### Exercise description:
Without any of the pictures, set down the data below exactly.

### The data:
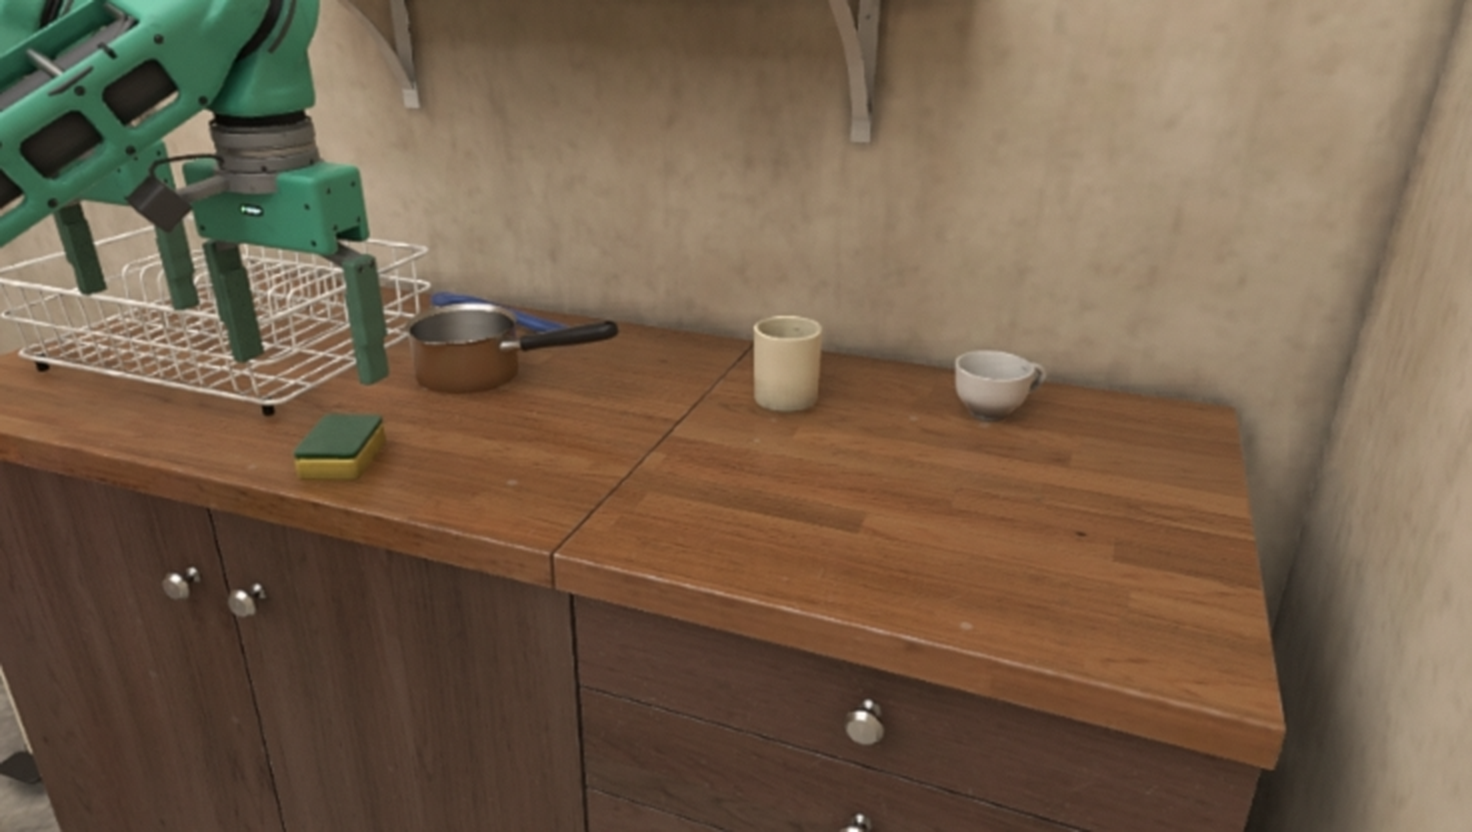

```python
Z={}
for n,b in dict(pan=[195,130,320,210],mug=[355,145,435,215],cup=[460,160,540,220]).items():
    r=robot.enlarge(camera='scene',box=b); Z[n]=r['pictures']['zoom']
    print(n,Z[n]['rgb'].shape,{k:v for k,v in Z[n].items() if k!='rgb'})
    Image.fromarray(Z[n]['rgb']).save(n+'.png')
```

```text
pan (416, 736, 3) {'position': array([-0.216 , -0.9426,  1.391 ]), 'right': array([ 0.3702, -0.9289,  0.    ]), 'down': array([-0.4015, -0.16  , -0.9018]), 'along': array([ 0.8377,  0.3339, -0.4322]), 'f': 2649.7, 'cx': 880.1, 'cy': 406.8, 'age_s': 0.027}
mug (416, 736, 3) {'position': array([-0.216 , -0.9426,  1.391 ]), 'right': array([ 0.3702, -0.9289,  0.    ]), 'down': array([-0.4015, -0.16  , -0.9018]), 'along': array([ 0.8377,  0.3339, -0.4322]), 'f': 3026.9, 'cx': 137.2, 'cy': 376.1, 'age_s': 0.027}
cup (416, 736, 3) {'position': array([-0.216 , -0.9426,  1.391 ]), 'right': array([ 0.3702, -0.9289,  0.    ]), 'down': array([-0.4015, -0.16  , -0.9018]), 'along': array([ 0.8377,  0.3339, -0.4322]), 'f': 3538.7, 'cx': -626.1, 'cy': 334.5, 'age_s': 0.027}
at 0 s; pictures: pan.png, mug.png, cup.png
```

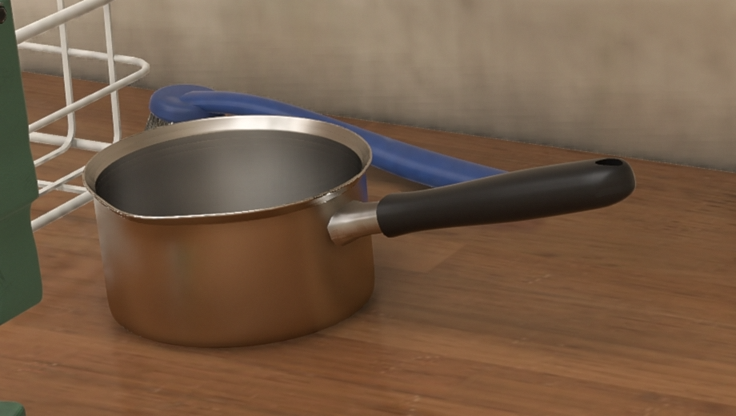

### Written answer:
```python
Z={}
for n,b in dict(pan=[195,130,320,210],mug=[355,145,435,215],cup=[460,160,540,220]).items():
    r=robot.enlarge(camera='scene',box=b); Z[n]=r['pictures']['zoom']
    print(n,Z[n]['rgb'].shape,{k:v for k,v in Z[n].items() if k!='rgb'})
    Image.fromarray(Z[n]['rgb']).save(n+'.png')
```

```text
pan (416, 736, 3) {'position': array([-0.216 , -0.9426,  1.391 ]), 'right': array([ 0.3702, -0.9289,  0.    ]), 'down': array([-0.4015, -0.16  , -0.9018]), 'along': array([ 0.8377,  0.3339, -0.4322]), 'f': 2649.7, 'cx': 880.1, 'cy': 406.8, 'age_s': 0.027}
mug (416, 736, 3) {'position': array([-0.216 , -0.9426,  1.391 ]), 'right': array([ 0.3702, -0.9289,  0.    ]), 'down': array([-0.4015, -0.16  , -0.9018]), 'along': array([ 0.8377,  0.3339, -0.4322]), 'f': 3026.9, 'cx': 137.2, 'cy': 376.1, 'age_s': 0.027}
cup (416, 736, 3) {'position': array([-0.216 , -0.9426,  1.391 ]), 'right': array([ 0.3702, -0.9289,  0.    ]), 'down': array([-0.4015, -0.16  , -0.9018]), 'along': array([ 0.8377,  0.3339, -0.4322]), 'f': 3538.7, 'cx': -626.1, 'cy': 334.5, 'age_s': 0.027}
at 0 s; pictures: pan.png, mug.png, cup.png
```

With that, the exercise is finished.